Common sources - though while there may be some such place in Fresno or Bakersfield, might have to be looking in Sacramento, Frisco, LA areas for larger places with significant stocks. I know there are several such warehouse-sized places in central LA, West LA, Hollywood/Burbank, Frisco.

1) Many common brands at Home Depot, Lowes - of course, take old hardware with you to match it up

2) Single-strore used fixture and hardware and similar online sources of refurbished/reclaimed hardware (sometimes have stores in major cities also). You can google for antique or period hardware to find companies (mostly online) who sell this sort of older hardware -





- (though I hear they are getting out of the refurbished hardware biusiness and trying to become the MarthaStewart of home furnishings collections, so don't know if they still stock the massive quantity of old hardware they used to

- and of course eBay and such

3) check on the web for companies like Hardware Specialties - many such companies who carry specialty hardware for windows, doors, craft projects, including in many cases replica or reproduction hardware to match older houses.

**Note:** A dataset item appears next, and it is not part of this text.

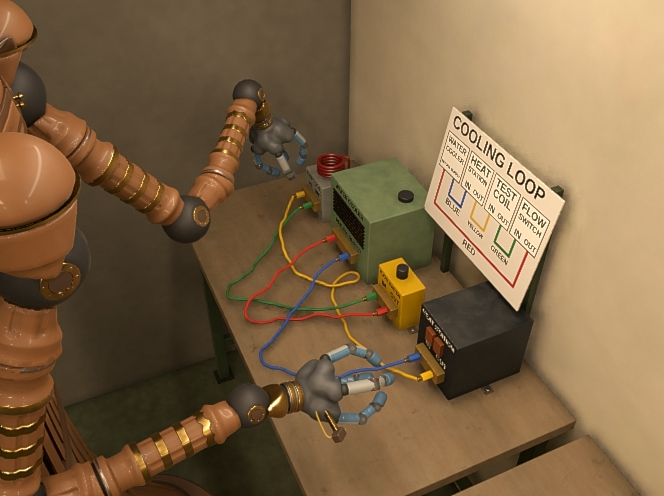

4) ask around at local window and door specialty distributors to see who in your area carries this sort of thing - commonly there is an antique lighting, doors, and windows place in larger cities that both buys and sells old fixtures and doors/windows and hardware and commonly does window/door rehab as well.

5) ask at local antique furniture shops - they commonly would know who deals with antique and period hardware locally

6) one other sopurce - window manufacturers like Hurd who still make old- wood casement windows - commonly their hardware for current windows can be pretty readily retrofitted to older windows using same type opening mechanism, though you might have to buy one set and try it out to see if it will work before buying for the entire house of windows.


One other thing - unless someone got overly energetic or cracked the handle offmoving furniture around, rarely do the operators or handles break - most commonly the problem is lack of lubrication, lubrication with oil (as opposed to dry graphite) having build up a thick layer of oily dirt, or the wood having swollen to make the window fit too tightly. Usually disassembling the hardware and cleaning it well and then reinstalling with dry graphite powder lubrication, or sanding/planing the window a bit for better fit will solve the problem.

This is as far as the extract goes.